SLEEP(1) | General Commands Manual | SLEEP(1) |
sleep
— suspend
execution for an interval of time
sleep |
number[unit] [...] |
The sleep
command suspends execution for a
minimum of number seconds (the default, or unit
s
), minutes (unit m
), hours
(unit h
), or days (unit d
).
Intervals can be written in any form allowed by
strtod(3). If multiple intervals are
given, they are added together. If the final sum is zero or negative,
sleep
exits immediately.
If the sleep
command receives a signal, it
takes the standard action.
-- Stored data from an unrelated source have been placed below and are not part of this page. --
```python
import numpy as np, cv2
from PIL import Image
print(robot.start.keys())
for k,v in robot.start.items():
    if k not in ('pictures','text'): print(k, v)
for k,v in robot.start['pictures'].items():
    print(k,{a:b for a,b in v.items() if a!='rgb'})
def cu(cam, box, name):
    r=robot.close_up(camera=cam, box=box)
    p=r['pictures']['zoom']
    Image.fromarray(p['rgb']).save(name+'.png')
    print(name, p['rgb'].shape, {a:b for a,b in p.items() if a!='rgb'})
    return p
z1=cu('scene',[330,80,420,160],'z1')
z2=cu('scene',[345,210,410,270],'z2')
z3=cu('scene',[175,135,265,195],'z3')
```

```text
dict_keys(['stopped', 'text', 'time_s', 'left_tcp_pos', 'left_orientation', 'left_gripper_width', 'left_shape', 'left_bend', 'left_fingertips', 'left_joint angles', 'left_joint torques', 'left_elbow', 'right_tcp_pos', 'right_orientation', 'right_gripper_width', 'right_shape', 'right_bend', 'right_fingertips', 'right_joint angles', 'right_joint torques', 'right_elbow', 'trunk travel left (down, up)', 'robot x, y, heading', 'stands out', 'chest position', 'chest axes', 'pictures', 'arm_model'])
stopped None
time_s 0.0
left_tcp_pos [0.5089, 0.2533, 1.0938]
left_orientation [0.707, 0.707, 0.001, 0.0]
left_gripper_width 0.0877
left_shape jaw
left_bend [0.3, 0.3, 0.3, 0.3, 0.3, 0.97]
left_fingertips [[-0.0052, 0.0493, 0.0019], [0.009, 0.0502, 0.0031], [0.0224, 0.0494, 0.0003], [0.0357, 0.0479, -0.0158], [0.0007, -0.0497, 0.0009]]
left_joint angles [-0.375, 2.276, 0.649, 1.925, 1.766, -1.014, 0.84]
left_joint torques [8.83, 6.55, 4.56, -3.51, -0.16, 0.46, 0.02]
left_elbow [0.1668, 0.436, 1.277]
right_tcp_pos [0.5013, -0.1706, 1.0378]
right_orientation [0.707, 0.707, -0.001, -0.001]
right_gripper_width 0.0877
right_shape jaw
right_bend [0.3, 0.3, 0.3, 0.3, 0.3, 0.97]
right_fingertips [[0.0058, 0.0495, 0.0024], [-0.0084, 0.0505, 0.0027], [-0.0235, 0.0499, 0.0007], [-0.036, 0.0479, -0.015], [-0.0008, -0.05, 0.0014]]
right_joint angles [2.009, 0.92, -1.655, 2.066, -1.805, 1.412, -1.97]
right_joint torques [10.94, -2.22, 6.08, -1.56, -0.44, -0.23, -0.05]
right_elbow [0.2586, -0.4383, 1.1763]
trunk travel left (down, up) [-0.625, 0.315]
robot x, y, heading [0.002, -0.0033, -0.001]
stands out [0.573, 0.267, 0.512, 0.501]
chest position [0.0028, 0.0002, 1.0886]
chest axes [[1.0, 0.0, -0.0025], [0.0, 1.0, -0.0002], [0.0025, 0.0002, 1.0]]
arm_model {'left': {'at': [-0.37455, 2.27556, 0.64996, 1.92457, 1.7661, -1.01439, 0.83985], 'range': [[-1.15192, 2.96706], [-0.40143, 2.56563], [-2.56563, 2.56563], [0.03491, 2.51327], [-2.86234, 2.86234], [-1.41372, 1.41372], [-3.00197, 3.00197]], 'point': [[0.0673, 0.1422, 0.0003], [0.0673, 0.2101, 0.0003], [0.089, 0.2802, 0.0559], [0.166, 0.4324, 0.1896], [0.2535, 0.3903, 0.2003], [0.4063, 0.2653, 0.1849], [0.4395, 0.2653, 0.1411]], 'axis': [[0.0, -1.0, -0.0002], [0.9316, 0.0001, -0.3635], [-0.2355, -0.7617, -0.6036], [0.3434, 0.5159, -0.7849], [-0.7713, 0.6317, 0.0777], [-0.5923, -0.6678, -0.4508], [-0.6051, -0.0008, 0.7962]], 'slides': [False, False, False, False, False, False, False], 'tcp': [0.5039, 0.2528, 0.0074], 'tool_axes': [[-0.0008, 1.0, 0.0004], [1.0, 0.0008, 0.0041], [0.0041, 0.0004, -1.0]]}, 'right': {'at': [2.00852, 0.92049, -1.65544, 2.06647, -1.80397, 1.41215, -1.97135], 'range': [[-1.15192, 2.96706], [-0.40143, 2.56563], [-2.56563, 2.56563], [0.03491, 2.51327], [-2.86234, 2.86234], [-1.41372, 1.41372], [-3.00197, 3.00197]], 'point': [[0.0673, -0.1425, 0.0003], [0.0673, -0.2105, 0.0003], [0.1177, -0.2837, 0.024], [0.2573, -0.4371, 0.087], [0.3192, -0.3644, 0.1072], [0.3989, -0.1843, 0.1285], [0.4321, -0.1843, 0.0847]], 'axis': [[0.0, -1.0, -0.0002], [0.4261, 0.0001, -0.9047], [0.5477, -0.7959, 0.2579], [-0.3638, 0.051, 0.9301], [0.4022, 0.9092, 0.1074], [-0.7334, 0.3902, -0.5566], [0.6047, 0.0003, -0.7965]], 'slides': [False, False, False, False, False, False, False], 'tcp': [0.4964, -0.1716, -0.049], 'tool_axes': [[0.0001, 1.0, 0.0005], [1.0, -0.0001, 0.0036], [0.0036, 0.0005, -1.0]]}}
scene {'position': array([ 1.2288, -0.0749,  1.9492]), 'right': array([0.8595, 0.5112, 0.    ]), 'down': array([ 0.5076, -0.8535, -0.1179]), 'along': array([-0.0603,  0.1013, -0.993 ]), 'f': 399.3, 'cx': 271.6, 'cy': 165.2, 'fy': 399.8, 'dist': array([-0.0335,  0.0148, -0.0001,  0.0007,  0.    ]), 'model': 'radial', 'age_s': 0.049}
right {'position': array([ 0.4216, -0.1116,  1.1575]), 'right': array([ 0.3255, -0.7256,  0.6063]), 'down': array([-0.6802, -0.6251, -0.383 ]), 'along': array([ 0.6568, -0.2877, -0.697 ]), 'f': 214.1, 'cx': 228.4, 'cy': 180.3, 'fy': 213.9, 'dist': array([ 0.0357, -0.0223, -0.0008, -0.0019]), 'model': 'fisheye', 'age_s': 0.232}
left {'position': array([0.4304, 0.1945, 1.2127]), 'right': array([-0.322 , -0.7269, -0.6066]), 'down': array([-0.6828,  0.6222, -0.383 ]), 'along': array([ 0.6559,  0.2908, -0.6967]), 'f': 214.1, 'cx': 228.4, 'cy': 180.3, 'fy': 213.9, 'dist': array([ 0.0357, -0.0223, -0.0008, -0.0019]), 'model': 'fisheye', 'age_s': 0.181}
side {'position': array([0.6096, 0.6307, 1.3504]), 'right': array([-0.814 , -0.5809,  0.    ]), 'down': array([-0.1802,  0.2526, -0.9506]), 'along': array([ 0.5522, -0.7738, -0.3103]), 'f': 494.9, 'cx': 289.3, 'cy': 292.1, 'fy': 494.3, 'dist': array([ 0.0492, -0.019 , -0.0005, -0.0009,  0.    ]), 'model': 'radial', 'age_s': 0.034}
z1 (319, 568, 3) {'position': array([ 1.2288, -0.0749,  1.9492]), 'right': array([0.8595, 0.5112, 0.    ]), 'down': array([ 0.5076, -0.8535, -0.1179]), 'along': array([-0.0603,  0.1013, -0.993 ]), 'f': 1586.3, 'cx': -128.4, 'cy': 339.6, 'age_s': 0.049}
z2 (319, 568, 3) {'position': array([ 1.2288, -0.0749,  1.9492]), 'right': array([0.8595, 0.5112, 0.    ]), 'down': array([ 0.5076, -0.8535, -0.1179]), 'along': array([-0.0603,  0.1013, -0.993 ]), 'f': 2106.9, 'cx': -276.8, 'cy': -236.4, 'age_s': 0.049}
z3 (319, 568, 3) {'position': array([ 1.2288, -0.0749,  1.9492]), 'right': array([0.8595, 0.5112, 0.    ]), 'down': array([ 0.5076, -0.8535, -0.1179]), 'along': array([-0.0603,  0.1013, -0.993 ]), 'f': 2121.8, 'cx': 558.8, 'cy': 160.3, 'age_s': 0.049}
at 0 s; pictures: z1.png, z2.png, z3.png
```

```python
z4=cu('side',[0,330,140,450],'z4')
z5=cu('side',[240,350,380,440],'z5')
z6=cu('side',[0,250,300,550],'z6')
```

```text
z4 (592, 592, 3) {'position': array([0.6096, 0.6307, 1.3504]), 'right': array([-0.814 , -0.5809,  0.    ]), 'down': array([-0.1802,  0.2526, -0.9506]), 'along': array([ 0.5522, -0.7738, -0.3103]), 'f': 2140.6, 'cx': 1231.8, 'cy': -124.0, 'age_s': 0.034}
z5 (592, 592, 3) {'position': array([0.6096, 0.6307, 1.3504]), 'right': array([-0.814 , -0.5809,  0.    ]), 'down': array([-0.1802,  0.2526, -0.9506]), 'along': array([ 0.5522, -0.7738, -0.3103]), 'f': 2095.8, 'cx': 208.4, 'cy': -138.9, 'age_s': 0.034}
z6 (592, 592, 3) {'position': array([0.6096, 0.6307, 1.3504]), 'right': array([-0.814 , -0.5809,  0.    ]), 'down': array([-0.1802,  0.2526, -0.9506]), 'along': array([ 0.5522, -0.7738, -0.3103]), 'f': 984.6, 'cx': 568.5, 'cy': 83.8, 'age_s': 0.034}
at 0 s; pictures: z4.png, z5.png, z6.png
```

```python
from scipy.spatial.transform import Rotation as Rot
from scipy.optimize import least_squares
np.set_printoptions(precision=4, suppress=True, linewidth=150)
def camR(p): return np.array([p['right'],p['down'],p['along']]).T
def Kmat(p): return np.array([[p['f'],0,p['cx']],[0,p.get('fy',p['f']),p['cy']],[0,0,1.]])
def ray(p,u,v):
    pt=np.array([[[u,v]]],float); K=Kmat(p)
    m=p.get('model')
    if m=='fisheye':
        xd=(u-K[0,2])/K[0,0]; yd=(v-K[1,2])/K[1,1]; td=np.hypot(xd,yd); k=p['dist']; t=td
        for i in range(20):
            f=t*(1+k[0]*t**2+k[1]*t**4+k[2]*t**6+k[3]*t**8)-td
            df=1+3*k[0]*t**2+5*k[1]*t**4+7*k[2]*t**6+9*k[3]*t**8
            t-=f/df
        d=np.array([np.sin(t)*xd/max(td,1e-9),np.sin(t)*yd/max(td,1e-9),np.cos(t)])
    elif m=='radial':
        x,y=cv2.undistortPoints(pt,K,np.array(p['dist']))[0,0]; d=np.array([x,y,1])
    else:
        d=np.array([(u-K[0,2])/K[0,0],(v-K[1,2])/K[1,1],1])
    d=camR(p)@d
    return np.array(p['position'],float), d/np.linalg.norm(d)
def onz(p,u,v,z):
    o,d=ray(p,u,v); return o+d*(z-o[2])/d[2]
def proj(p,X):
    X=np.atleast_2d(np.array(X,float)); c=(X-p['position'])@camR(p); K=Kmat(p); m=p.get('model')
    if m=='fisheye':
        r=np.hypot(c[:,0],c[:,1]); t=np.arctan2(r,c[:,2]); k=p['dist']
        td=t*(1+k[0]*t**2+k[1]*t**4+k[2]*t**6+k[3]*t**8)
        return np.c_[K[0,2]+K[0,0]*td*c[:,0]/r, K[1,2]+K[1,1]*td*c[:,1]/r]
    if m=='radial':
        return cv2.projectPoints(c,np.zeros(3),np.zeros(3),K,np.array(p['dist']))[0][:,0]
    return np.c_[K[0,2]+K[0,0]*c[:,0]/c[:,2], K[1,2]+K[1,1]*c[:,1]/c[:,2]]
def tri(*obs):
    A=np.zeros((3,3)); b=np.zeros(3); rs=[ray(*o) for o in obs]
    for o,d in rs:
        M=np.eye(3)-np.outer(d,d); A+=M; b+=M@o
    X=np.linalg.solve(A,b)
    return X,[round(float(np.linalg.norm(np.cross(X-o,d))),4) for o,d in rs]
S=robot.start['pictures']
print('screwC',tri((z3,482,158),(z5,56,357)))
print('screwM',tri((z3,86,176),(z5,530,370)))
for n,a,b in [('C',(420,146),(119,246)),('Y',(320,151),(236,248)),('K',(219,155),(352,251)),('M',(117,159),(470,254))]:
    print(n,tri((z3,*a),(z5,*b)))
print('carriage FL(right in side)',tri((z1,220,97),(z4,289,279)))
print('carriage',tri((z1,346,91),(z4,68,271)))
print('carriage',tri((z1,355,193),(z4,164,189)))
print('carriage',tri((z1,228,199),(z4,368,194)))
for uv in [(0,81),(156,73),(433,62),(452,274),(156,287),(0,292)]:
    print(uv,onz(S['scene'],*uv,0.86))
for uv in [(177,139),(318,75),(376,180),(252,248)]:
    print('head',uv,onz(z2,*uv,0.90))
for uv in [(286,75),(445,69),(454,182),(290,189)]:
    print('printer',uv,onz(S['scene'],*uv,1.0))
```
When the SIGINFO
signal
is received, the estimate of the amount of seconds left to sleep is printed
on the standard output.
The SIGALRM
signal is not handled
specially by this implementation.
The sleep
utility exits 0 on
success, and >0 if an error occurs.
To run a command after half an hour:
(sleep 0.5h; sh command_file >out
2>err)&
This incantation would wait half an hour before running the script command_file. See the at(1) utility for another way to do this.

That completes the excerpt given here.